Ela conta que assim foram construídos, em duas comunidades do Boqueirão e em parceria com a Tetra Pak® Montemor, SP, 18 currais à prova de ataque de onça, como a materialização do compromisso do criador em não deixar os seus animais dormir ao relento.
“Durante a noite ficam totalmente expostos a várias ameaças inclusive ao ataque do predador, que é furtivo e mais ativo no horário mais fresco”, destaca. E segundo a agrônoma, a ação já traz indicativos de mudança. “Essa mudança é efetiva na proteção dos rebanhos, e esse cuidado com as pessoas que partilham território com as onças reduz sua sensação de vulnerabilidade e facilita a mudança de comportamento e atitudes”.
Ética
É este contexto de trabalho e pesquisa que levou Claudia a expor vários desafios éticos, durante o curso de Verão “Ethics in a global context”, realizado em junho de 2019, na Universidade de Lucerne, Suiça.
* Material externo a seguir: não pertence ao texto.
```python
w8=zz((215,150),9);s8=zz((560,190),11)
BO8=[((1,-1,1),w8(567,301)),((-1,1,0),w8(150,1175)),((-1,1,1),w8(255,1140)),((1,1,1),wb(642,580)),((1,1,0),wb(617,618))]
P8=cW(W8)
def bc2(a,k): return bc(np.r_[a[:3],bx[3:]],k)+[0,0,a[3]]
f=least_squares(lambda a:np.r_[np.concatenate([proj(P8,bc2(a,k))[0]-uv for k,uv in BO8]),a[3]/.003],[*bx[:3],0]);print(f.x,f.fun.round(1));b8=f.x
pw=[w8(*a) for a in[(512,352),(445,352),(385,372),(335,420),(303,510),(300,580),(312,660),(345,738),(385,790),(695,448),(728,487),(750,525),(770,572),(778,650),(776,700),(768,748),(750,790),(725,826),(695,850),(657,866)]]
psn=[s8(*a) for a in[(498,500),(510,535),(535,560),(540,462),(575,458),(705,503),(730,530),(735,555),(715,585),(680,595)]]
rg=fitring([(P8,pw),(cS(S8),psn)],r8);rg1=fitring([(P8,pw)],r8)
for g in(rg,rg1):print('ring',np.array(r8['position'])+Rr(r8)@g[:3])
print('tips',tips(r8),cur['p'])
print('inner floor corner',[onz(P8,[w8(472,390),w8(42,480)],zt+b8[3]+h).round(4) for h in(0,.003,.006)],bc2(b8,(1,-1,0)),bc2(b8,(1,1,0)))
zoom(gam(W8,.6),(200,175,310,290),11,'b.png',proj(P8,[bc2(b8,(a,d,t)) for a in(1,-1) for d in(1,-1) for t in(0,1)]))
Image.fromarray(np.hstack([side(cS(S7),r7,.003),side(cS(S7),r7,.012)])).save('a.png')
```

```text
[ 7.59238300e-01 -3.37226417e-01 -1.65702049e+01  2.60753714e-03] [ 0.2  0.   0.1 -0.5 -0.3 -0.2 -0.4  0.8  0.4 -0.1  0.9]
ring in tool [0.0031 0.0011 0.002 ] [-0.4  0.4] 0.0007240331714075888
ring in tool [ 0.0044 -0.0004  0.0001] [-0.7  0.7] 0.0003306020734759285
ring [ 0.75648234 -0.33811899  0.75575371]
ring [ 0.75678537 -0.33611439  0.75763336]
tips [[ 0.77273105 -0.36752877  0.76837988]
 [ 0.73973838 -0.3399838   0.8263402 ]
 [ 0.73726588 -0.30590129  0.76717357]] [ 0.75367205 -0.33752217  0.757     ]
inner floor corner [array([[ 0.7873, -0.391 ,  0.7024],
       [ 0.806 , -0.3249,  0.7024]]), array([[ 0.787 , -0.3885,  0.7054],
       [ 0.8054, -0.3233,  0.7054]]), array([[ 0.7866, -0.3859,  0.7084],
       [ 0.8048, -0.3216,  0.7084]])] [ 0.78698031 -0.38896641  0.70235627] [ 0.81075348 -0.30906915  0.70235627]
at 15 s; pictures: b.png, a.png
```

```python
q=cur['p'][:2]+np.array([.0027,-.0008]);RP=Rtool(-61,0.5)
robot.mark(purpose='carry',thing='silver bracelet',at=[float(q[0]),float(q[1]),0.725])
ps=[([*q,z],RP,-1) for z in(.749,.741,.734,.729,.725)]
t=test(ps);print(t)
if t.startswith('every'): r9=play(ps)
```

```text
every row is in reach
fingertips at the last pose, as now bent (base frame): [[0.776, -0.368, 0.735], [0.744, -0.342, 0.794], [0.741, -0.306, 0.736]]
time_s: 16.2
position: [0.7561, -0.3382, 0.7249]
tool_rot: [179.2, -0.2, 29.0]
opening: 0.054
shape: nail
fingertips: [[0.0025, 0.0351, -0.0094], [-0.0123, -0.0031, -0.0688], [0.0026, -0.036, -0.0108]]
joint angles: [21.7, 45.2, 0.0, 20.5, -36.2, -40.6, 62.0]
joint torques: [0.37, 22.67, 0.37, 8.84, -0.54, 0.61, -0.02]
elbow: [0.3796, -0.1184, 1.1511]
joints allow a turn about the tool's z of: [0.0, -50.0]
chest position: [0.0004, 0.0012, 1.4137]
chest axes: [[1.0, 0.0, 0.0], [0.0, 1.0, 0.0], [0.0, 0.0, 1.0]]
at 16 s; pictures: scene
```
“Podemos afirmar que nossa sociedade atual, que almeja cumprir os Objetivos do Desenvolvimento Sustentável (ODS), é ética quando mantém quadros legais frágeis que consentem com a implantação de complexos de geração de energia de base renovável em áreas naturais e não em regiões já sujeitas a algum grau de degradação?”, questiona a pesquisadora.
Durante a permanência no país europeu, Claudia pode dialogar com colegas suíços, irlandeses, norte-americanos, alemães, nigerianos, palestinos, indianos, trabalhando nas áreas de saúde pública, ciência política, relações internacionais, música, educação, engenharia da computação, assistência social, agricultura e conflitos-humanos-fauna silvestre. E questionou-se sobre qual é a ética possível para conciliar a conservação da natureza com a qualidade de vida de todos os humanos no Planeta?
“Não trouxe respostas do curso de Verão, mas me senti honrada e privilegiada por pode mostrar fora das fronteiras do Brasil um Brasil menos badalado e frequentemente subestimado, em relação às riquezas da sua biodiversidade e grupos sociais e suas culturas, como é a Caatinga”.